In 1782, British Captain William Caldwell led a force of Indians against the small Kentucky settlement of Bryan's Station. Caldwell met stiff resistance, and after two days, retreated toward the Ohio River. The pioneers – Daniel Boone among them – were inclined to wait for reinforcements before pursuing the enemy, and although under the general leadership of Major John Todd, Major Hugh McGary of the Lincoln County contingent made a brash and fateful decision to pursue immediately (after an insult for being timid from Todd), engaging Caldwell at Blue Licks. In the battle that followed, 60 of the 176 men who followed McGary were killed, Boone's son Israel among them. Another 7 were captured. The survivors fled back to Bryan's Station and Lexington. Reinforcements under [Benjamin Logan] eventually arrived and buried the dead militiamen.

By the mid-19th century, the Blue Licks area had become a health resort, due in large part to the nearby saltwater springs that had been used for "salt making" since the 1770s.

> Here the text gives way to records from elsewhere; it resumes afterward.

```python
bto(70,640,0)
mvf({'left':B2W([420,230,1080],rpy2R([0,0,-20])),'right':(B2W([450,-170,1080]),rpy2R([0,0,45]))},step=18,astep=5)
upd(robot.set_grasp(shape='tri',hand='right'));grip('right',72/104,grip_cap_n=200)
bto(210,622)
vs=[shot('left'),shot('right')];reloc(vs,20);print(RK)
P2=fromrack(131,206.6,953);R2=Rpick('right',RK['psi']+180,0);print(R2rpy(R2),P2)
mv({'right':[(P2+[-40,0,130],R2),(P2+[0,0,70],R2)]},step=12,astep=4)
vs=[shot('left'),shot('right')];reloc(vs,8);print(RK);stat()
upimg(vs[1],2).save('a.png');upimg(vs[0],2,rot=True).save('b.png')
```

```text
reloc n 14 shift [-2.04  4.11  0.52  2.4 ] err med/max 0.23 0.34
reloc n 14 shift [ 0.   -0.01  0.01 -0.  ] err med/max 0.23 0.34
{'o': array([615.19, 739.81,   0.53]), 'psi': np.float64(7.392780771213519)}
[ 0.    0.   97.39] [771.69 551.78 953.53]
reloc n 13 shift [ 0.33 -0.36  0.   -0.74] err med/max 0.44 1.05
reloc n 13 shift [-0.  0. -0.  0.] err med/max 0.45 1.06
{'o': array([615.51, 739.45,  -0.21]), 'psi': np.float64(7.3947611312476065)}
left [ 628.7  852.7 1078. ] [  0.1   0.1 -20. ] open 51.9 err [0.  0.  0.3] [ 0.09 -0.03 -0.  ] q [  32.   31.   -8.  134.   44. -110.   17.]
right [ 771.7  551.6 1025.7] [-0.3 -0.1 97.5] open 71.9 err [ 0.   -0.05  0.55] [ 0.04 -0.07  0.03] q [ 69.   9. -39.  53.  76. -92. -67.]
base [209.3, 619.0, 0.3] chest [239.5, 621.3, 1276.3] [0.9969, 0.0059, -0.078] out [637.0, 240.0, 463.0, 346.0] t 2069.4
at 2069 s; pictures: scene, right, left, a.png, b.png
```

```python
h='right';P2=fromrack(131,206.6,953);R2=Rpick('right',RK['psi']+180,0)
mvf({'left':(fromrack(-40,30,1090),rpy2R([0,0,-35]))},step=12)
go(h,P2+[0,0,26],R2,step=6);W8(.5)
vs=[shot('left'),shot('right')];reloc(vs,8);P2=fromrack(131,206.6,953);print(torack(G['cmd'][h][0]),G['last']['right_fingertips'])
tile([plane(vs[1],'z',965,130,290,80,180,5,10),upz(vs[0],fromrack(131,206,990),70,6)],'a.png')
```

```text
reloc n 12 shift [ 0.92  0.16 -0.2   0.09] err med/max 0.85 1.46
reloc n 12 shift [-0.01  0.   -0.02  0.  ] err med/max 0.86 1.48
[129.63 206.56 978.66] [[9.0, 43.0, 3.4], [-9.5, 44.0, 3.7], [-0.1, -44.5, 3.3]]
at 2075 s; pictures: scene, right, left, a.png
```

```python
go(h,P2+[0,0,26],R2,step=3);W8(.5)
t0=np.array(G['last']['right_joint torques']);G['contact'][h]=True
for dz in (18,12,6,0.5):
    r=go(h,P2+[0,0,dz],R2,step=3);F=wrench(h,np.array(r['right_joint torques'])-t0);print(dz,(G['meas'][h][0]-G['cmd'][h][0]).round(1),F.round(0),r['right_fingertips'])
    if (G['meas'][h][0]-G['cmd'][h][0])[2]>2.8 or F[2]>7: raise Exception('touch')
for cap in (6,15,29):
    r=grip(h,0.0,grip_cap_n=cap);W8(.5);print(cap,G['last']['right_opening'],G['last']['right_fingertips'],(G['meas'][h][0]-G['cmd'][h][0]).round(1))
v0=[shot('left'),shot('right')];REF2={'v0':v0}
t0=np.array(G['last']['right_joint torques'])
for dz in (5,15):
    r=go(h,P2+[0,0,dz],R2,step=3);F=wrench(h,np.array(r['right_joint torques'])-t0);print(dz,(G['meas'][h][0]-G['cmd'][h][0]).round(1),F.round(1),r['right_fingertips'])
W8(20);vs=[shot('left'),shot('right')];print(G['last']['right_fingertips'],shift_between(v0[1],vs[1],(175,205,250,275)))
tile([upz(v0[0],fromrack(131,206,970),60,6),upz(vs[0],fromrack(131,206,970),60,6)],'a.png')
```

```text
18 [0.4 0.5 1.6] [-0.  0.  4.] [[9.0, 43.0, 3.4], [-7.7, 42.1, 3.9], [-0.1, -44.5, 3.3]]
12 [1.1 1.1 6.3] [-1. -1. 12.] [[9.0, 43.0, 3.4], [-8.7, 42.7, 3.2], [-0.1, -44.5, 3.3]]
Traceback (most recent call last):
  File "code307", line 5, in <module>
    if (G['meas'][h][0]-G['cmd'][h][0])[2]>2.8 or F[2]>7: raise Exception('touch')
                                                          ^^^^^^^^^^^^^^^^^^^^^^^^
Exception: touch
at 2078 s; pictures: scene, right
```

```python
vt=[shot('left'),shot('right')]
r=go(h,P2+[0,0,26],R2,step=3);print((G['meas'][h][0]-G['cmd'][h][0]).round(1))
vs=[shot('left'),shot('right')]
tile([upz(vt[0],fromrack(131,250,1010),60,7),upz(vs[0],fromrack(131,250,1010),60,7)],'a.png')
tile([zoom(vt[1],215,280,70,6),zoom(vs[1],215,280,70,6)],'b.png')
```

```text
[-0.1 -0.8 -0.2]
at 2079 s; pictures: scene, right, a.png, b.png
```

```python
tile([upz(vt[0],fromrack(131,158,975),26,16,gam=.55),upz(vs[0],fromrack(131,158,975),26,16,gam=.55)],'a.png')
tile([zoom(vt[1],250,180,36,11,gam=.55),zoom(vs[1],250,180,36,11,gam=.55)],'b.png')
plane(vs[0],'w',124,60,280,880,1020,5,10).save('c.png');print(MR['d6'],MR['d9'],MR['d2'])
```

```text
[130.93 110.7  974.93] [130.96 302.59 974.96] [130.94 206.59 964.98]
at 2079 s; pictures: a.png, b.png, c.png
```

The mineral water found in the springs was rumored to cure everything from asthma to gout. By 1896, however, the area's last spring had gone dry. Efforts to locate another spring unearthed several geological and historical artifacts. A more extensive excavation of the area was conducted in 1945.

The battlefield was once on the National Register of Historic Places, but the National Park Service American Battlefield Protection Program determined in the 1990s that the site's integrity was too destroyed, causing the removal of the battlefield from the Register. However, a team from Morehead State University is to search the battlefield using modern equipment to explore for artifacts relating to the battlefields. Enough success in this endeavor could mean the return of the battlefield to the Register.

==Activities and amenities==
The park is located along the Licking River, and offers canoeing and fishing. The Licking River Trail offers a one-mile (1.6 km) hike along the riverbank. Overnight stays are accommodated at the 32-room lodge or the 51-site campground.

===State Nature Preserve===
The park also features a 15 acre nature preserve containing a cedar glade, managed by the Office of Kentucky Nature Preserves. This glade was previously maintained as an open area by the large numbers of herbivores, such as bison, elk, and woolly mammoths who frequented the area. Today much of the glade has transitioned into forest, but the remnant areas are being maintained by controlled burns and removal of Eastern redcedar. These remnants are home to the federally endangered Short's goldenrod and the state threatened Great Plains Ladies'-tresses.

===Pioneer Museum===
The Pioneer Museum is the park's major attraction. It houses a variety of artifacts, from a mastodon tooth found during an excavation of the site to relics from the American Civil War. Exhibits focus on the area's natural and cultural history, including prehistoric animals and fossils, area Native Americans and 18th century pioneers, as well as a diorama of the battle. The museum was dedicated in 1931, saw renovations completed in 2007, and was closed for restoration as of 2014.

===Events===
The Battle of Blue Licks celebration is held annually in mid-August and features a re-enactment of the Battle of Blue Licks.

The Short's Goldenrod Festival—a celebration of one of the rarest plants in Kentucky and the United States—saw its 30th anniversary in 2006. It was held annually in the last week of September until 2008.